Но - приказ или просьба, на испуг нас стихии берут или на жалость, ненадежны никакие: ни христианские, ни гражданские, ни иные подходы. К искусству подхода нет, ибо оно захват. (Пока ты еще подходишь - оно уже захватило.) Пример. Борис Пастернак в полной чистоте сердца, обложившись всеми материалами, пишет, списывает с жизни - вплоть до ее оплошностей! - Лейтенанта Шмидта, а главное действующее лицо у него - деревья на митинге. Над пастернаковской площадью они - главари. Что бы Пастернак ни писал - всегда стихии, а не лица, как в «Потемкине» море, а не матросы. Слава Пастернаку (человеческой совести Бориса) за матросов и слава морю, слава дару - за море, то ненасытное море, которому всех наших глоток мало и которое нас со всеми нашими повестями и совестями - всегда покроет. Посему, если хочешь служить Богу или людям, вообще хочешь служить, делать дело добра, поступай в Армию Спасения или еще куда-нибудь - и брось стихи. Если же песенный твой дар неистребим, не льсти себя надеждой, что - служишь, даже по завершении Ста Пятидесяти Миллионов. Это только твой песенный дар тебе послужил, завтра ты ему послужишь, то есть будешь отброшен им за тридевять земель или небес от поставленной цели.

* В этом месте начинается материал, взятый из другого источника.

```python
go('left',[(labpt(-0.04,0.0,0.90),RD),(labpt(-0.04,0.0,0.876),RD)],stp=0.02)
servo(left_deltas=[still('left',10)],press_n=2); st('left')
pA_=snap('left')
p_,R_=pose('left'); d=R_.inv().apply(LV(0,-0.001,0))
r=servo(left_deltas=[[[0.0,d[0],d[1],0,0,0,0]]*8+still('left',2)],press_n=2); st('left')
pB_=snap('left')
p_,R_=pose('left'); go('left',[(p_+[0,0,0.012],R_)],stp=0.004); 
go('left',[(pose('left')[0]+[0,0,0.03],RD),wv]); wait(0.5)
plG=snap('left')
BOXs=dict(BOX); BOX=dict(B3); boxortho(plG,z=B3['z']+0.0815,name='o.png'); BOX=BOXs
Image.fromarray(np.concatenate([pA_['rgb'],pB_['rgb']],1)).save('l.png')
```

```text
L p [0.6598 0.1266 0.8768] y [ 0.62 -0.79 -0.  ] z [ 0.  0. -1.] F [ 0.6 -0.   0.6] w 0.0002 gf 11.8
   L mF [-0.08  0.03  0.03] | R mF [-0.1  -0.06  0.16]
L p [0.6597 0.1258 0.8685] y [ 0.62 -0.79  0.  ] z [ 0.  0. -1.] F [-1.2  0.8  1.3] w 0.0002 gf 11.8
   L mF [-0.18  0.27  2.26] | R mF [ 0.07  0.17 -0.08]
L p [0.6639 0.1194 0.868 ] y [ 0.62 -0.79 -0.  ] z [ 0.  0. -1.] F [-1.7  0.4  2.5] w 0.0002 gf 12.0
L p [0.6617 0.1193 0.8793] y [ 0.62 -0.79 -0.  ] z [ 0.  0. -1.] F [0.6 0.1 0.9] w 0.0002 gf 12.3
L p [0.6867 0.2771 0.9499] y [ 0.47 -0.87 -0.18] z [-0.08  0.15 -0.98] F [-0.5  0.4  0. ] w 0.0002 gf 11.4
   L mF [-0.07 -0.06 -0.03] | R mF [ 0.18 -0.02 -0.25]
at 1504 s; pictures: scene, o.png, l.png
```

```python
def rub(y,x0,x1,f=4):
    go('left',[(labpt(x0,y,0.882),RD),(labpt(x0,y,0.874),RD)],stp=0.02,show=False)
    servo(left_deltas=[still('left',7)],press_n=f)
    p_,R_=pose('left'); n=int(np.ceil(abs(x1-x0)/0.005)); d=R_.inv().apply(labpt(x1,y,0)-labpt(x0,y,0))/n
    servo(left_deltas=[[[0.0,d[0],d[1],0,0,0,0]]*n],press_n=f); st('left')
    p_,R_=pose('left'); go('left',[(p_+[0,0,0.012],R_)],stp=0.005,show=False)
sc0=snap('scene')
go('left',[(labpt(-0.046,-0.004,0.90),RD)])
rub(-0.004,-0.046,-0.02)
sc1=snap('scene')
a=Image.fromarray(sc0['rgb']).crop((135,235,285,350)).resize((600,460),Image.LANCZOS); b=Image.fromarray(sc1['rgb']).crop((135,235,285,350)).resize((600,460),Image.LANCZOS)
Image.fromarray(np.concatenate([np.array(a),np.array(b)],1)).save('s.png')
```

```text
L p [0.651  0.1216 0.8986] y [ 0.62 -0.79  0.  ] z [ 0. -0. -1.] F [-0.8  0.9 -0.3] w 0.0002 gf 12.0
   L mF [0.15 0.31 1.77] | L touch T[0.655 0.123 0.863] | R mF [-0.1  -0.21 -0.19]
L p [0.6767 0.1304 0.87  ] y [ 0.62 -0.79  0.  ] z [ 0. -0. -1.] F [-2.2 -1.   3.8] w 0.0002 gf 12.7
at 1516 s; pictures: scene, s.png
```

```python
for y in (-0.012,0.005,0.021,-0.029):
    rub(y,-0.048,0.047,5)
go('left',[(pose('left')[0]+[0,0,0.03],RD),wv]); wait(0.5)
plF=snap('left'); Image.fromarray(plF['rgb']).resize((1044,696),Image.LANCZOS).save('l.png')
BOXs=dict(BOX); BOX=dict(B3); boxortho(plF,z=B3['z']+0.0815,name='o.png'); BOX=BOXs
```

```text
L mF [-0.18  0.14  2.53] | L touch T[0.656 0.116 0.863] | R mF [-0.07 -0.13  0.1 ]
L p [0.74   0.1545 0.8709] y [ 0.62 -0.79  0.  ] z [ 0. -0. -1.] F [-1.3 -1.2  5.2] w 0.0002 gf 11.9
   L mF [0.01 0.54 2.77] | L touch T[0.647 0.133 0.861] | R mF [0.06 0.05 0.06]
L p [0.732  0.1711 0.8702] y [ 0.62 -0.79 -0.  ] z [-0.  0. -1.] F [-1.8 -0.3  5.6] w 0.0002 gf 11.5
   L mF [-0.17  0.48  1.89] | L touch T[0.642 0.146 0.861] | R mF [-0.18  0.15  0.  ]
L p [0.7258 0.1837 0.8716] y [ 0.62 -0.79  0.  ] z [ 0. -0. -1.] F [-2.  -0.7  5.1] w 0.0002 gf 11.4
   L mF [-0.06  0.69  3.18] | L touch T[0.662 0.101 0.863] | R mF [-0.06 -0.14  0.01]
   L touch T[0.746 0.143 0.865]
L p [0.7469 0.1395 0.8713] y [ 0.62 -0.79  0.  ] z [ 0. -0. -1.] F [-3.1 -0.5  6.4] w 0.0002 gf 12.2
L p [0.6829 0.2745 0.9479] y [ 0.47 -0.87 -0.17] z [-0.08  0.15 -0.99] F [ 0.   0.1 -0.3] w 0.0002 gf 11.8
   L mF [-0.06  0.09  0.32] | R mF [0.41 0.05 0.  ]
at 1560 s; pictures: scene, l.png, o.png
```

Всю свою звонкую силу поэта
Если есть в этой жизни самоубийство, оно не там, где его видят, и длилось оно не спуск курка, а двенадцать лет жизни. Никакой державный цензор так не расправлялся с Пушкиным, как Владимир Маяковский с самим собой. Если есть в этой жизни самоубийство, оно не одно, их два, и оба не самоубийства, ибо первое - подвиг, второе - праздник. Превозможение природы и прославление природы. Прожил как человек и умер как поэт.
И зная это, в полном разуме и твердой памяти расписашись в этом, в не менее полном и не менее твердой утверждаю, что ни на какое другое дело своего не променяла бы. Зная большее, творю меньшее. Посему мне прощенья нет. Только с таких, как я, на Страшном суде совести и спросится. Но если есть Страшный суд слова - на нем я чиста.